I read this article too. I’d love to see the cite for the factoid that “Ashkenazim generally do well in IQ tests, scoring 12-15 points above the mean value of 100” … IQ, for whatever it actually measures, tends to be fairly stable through ones life and is very different than more culture sensitive items like interest in academics and exposure to a variety of sorts of ideas. My take on the disproportionate contribution of Jews to the world’s intellectual advancement has always been more focused on Jews being a people spread out among various cultures who had no resources other than intellectual property transported and translated and transformed across these cultures and lands. Not biology.

The article is rife with speculation built upon speculation but it left me very uncomfortable. I’m Jewish, and once you accept one stereotype, even a positive one, it is hard to defend against others. Is that factoid actually based on solid research? If so then the speculation that an association of fecundity with accomplishment in intellectually demanding areas for Ashkenazik Jews for many centuries would play a possible role is reasonable whether or not one buys into the specific mechanisms proposed.

But I still question that factoid’s evidenciary basis.

Of COURSE the Jews are smarter! A Jew turned me into a newt just last week!

I’m gald to see that you got better.

The Economist is a great magazine w/ consistantly terrible science writing. Their article on “table-top” fusion a few weeks back was also frought with errors. They really need to hire someone else to do those bits, or just stick to politics and economics.

I think that we’re over focusing on the IQ thing. That isn’t new research as it’s been fairly well known for a while that Ash. Jews score higher on these (and other similar) tests, and it has usually presumed to be primarly due to the reasons you state. Further study isn’t really going to seperate out if these differences are due to nature vs nurture, as the various variables are to hard to isolate.

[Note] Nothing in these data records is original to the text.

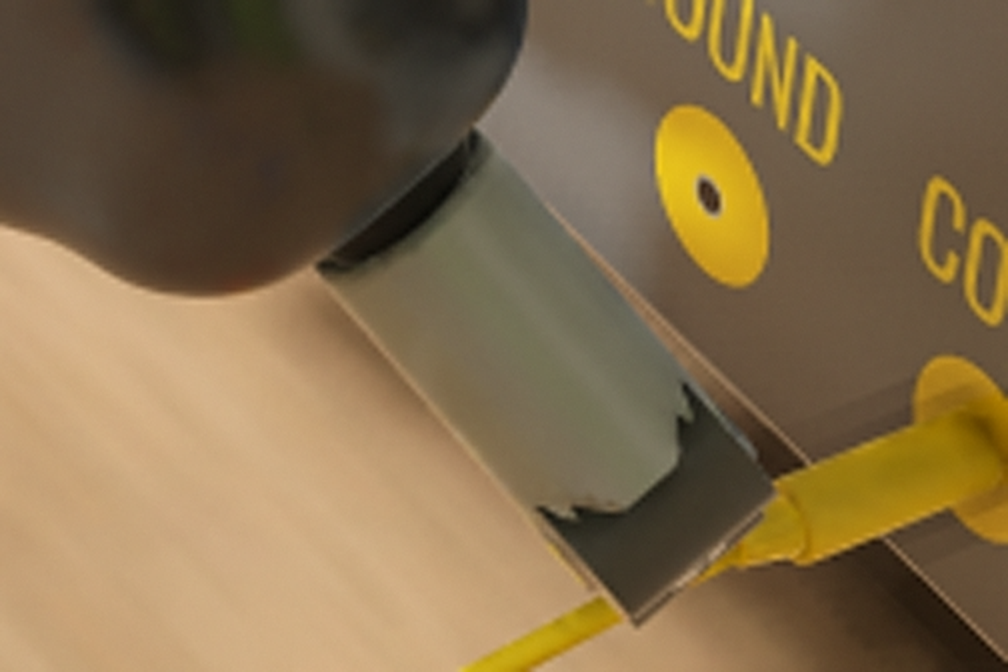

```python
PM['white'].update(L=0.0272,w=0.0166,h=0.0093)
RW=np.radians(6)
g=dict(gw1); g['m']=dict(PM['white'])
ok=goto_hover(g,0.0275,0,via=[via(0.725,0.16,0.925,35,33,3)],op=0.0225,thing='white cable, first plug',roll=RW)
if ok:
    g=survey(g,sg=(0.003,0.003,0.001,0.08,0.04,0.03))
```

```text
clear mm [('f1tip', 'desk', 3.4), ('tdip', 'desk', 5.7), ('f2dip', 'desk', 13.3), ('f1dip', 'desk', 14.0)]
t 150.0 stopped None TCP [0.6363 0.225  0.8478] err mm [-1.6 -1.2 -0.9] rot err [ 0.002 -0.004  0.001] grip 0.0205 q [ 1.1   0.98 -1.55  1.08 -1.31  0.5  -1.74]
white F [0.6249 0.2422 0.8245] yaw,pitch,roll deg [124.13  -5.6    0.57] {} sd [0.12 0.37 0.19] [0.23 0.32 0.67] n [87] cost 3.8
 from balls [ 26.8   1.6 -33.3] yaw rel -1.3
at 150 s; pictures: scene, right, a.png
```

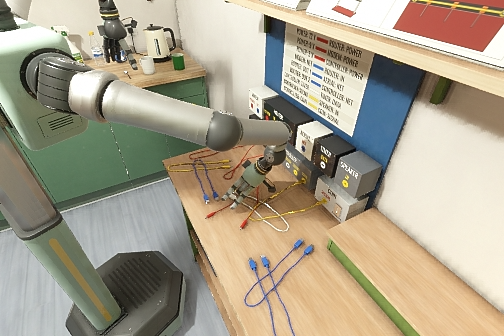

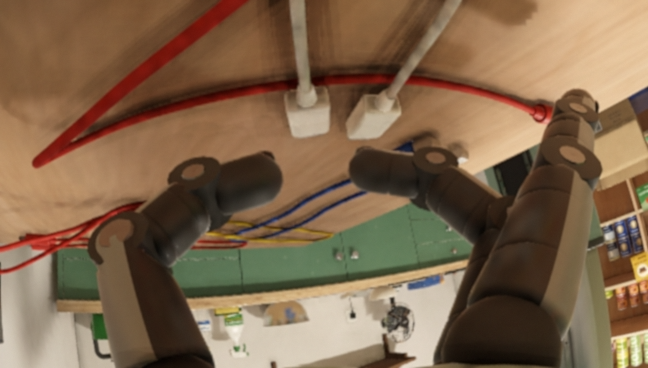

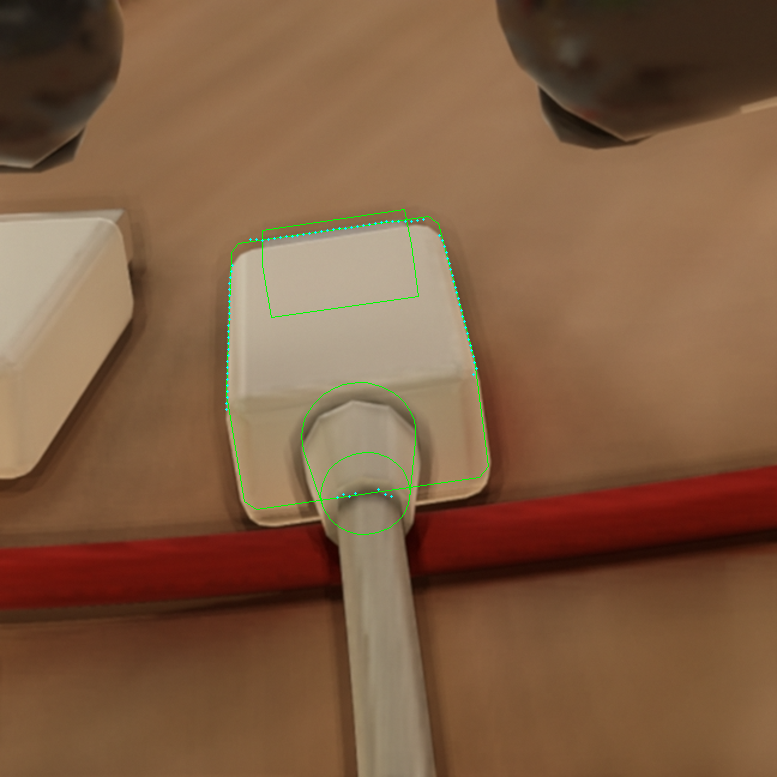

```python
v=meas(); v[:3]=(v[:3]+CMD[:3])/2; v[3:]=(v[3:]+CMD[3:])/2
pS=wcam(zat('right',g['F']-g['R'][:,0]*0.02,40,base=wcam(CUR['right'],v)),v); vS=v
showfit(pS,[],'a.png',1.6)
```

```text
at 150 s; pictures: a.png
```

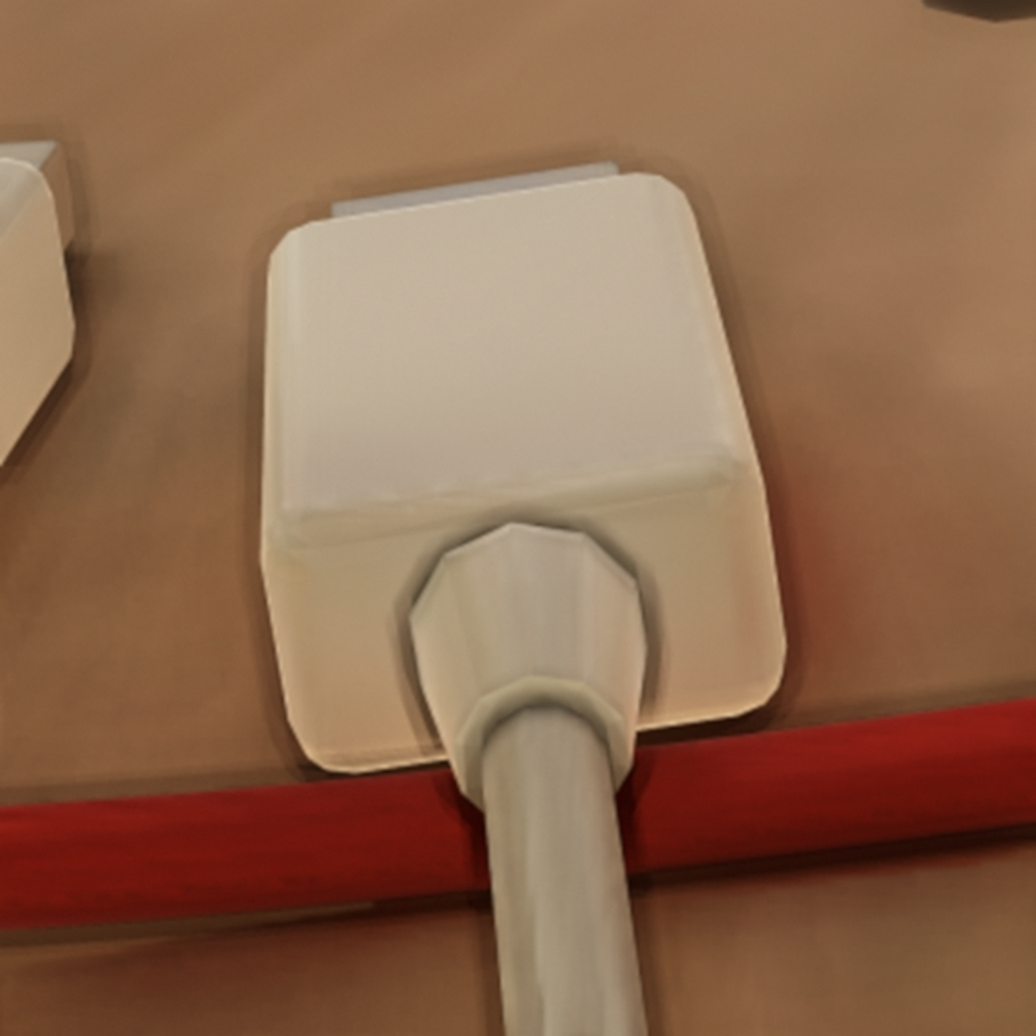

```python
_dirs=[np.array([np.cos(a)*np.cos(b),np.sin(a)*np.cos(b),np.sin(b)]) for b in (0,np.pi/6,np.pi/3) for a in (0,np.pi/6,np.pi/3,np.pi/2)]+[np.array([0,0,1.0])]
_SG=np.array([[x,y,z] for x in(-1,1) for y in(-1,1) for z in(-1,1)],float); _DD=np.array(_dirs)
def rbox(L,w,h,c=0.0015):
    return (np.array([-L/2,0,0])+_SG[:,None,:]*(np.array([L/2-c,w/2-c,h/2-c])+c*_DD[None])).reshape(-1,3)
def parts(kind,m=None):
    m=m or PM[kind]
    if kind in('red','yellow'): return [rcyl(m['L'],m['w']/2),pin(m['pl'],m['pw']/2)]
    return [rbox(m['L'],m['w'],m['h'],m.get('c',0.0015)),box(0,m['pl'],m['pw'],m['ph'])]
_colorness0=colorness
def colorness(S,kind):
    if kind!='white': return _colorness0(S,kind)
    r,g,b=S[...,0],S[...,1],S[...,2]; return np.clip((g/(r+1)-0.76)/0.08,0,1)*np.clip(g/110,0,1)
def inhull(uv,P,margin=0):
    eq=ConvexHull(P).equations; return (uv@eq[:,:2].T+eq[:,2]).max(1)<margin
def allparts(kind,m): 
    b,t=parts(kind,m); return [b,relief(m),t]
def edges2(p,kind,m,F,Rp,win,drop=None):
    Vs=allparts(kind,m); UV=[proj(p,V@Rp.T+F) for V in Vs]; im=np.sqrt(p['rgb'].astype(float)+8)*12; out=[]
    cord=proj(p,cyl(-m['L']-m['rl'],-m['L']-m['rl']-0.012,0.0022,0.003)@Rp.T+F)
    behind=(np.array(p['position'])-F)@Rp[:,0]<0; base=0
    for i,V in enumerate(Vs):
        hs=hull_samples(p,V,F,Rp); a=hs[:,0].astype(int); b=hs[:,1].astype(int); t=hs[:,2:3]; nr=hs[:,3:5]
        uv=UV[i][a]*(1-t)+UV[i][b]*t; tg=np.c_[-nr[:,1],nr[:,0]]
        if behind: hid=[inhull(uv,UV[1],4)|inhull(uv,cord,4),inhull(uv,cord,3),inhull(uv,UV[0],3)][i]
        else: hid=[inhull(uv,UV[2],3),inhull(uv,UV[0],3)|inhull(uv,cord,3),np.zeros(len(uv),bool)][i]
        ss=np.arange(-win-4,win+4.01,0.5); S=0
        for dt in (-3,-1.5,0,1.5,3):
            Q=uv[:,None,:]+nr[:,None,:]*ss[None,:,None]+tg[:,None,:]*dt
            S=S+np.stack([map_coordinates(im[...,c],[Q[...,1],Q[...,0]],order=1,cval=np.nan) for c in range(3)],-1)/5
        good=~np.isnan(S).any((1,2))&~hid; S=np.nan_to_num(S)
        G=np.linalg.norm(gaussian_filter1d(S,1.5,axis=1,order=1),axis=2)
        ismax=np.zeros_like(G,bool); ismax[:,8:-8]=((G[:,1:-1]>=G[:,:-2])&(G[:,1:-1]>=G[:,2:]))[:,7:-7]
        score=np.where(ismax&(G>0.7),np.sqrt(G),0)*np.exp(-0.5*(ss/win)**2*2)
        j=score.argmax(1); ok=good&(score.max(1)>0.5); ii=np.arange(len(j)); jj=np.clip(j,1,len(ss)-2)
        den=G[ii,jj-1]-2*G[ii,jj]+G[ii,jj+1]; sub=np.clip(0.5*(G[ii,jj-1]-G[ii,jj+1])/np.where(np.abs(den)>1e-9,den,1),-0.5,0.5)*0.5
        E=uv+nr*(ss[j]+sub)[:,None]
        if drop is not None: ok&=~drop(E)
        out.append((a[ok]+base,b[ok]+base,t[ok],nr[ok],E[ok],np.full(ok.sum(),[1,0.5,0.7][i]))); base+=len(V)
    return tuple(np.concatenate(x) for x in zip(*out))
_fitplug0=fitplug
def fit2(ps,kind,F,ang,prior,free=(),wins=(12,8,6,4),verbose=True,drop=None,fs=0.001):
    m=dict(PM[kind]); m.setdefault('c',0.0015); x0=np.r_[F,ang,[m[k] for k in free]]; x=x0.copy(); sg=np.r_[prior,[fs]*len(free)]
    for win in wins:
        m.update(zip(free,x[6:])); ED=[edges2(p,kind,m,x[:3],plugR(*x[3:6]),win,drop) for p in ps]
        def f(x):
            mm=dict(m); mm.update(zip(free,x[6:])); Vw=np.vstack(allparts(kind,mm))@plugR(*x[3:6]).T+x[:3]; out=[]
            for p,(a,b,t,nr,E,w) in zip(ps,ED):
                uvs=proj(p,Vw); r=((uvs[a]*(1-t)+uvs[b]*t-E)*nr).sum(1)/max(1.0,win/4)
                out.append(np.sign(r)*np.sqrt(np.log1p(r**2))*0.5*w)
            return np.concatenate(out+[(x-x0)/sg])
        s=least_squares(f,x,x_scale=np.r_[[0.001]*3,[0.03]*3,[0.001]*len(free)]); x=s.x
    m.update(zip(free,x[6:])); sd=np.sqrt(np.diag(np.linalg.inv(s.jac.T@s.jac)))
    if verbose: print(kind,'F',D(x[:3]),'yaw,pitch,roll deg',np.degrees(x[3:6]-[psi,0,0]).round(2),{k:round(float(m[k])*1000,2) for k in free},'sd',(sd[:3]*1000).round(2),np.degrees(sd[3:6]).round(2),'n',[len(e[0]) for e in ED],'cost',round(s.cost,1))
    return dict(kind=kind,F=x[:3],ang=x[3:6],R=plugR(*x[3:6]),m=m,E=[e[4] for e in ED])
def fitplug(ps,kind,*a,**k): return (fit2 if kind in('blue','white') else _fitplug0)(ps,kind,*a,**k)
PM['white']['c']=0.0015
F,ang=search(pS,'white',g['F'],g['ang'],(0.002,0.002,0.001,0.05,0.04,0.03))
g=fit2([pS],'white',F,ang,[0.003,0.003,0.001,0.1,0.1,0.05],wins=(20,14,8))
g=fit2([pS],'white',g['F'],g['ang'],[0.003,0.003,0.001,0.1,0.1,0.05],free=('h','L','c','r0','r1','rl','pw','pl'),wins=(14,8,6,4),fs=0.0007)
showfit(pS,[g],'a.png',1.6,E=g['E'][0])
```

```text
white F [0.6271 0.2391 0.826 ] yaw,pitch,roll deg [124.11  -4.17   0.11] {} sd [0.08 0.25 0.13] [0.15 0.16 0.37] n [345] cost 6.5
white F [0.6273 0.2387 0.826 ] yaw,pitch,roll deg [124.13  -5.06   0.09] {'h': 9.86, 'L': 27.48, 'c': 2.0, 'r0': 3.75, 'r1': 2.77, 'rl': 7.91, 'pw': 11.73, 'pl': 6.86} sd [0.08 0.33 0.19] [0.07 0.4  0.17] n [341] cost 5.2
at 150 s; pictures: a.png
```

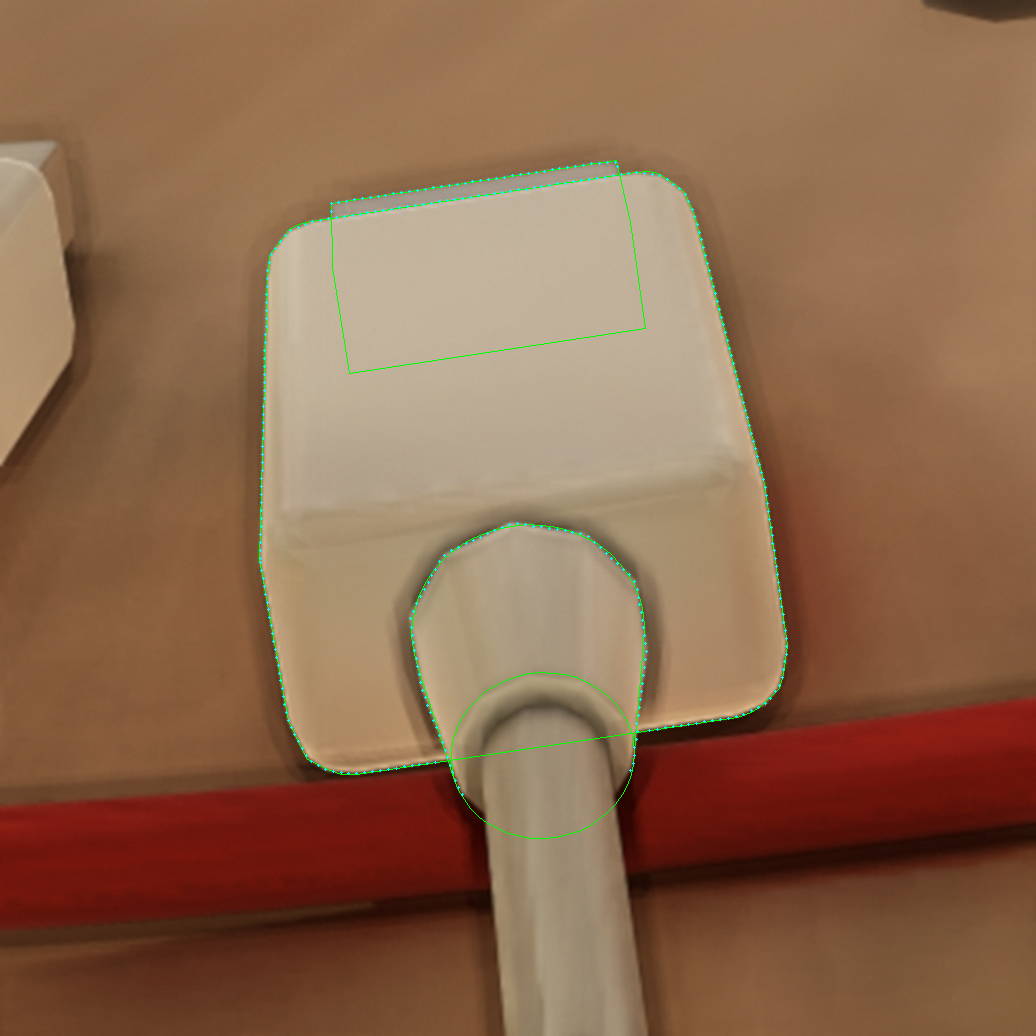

Instead, the main observation of the study is that Ash. Jews also carry these two genetic “defects” that may also be related to intellignece. Further research would probably lie in proving that these genes are indeed due to natural selection, and that they do in fact make for greater intelligence.

I tend to agree. The IQ claim was a factoid in the Economist article with no association with the three researchers. Cochran and his fellows do not appear to be considering IQ either in their study or in their rationale for carrying out the study.

Any two defined populations would be expected to have different mean values of any defined variable. Does the measurement of these variables make you a Nazi?

No, but it is misleading to report findings without emphasizing (as is usually the case) that within-group variation is much greater than between-group variation; that’s why we have difference-of-means and ANOVA statistical tests. And it is misleading to semantically reify the variable you are measuring, such as (to cite a common 20th-century approach) assuming that the principal component of some set of tests constitute some thing called “intelligence”.

Failing to get these points across could mean your research will serve as fodder for those with agendas reminiscent of Nazi goals.

That’s sort of the problem with The Economist article. It’s more about the contraversy of linking intelligence to genetics then it is about the actual research it’s discussing. Consider the first lines:

It doesn’t give the disclaimer you suggest because that would make the research seem less contraversial, which sort of contradicts what the article is about. The New York Times article is much less inflamatory.

It’s not so much the researches at fault, as the people writing the articles for popular consumption. Presumably folks who read the actual research know enough that they realize what tems like “intelligence” mean in the context. Pop-sci writers shouldn’t scumb to the temptation to over simplify hypotheses to make them more contraversial then they really are. Headlines of “Researchers Prove Hitler Right” may sell a lot of magazines and raise a lot of emotions, but it’s far from responsible journalism.